Todo cuanto nos rodea nos lo dice. Es una experiencia vital. Cae algo y se hace añicos. Nunca a partir de los añicos, vuelve a tomar la forma original por sí solo. Freímos una salchicha hasta que las reacciones de Maillard pardeen, no enzimáticamente, la superficie y se generan los compuestos aromáticos y el buen aspecto de ese tostado que las hace apetecibles. Pero nunca nadie ha contemplado que por sí solo se deshagan las citadas reacciones y el proceso se invierta para retornar al producto original. El envejecimiento corre la misma suerte. Todo parece indicar que obedece a una flecha inexorable que la Naturaleza impone a todos los procesos que alberga.

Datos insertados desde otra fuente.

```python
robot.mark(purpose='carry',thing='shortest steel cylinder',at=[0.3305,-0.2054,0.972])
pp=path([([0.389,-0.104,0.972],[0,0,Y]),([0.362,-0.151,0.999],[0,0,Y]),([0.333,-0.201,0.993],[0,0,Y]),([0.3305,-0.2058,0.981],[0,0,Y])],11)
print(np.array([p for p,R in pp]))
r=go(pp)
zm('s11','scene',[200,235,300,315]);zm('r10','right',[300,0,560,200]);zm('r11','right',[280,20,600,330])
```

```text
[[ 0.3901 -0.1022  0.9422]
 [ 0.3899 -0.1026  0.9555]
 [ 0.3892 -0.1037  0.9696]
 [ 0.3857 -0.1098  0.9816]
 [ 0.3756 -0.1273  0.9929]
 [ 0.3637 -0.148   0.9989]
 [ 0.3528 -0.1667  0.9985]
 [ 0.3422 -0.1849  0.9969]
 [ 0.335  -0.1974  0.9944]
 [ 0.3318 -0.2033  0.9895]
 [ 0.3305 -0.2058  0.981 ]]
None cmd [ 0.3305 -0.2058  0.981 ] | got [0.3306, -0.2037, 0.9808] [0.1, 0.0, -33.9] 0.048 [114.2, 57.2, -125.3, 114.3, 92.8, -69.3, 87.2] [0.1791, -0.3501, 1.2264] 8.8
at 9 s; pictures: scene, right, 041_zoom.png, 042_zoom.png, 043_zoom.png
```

Las Ciencias de la Naturaleza estudian y tratan de comprender esta. La formulación de leyes intenta identificar los principios que operan y que justifican el comportamiento de todos los componentes de aquélla y los procesos en los que se ven involucrados. Es bien conocido que la energía del mundo es constante, mientras que la entropía tiende a un máximo. La entropía mide cuanto detalle microscópico se pierde al pasar desde la descripción atómica a la termodinámica. Energía y entropía deciden qué procesos son posibles en la Naturaleza. Dada la íntima relación entre energía (calor) y entropía, ésta debe relacionarse con la dinámica microscópica. Como evidenció Boltzmann para un sistema aislado, la entropía de un macroestado es una medida del número de microestados accesibles. La hipótesis de igualdad de probabilidades implica que en un sistema aislado no hay preferencia para encontrarse en un microestado u otro. Así pues, la evolución mecánica lleva de unos estados a otros, entre los accesibles, sin predilección por ninguno de ellos.

La cuestión de fondo es la aparente contradicción entre la reversibilidad mecánica y la irreversibilidad termodinámica. En la esfera mecánica hay simetría en el tiempo. Pasado y futuro están contenidos en las leyes de la mecánica. En cambio, la entropía solamente puede aumentar. Lo que supone que inicialmente los sistemas se encuentran en estados de baja entropía. Y así debió ser en el Big Bang. Si la película de evolución de la difusión de un líquido en otro, la pasamos al revés, podemos reconstruir la situación de partida. Las leyes de la Mecánica no lo impiden, son simétricas. La Termodinámica es asimétrica, dado que aquí la evolución depende del estado inicial del que parte. No es cuestión de las leyes, sino de las condiciones iniciales. Como diría Max Born: «La irreversibilidad es, por tanto, consecuencia de la introducción explícita de la ignorancia en las leyes fundamentales». No es imposible que sea reversible, sino solamente improbable.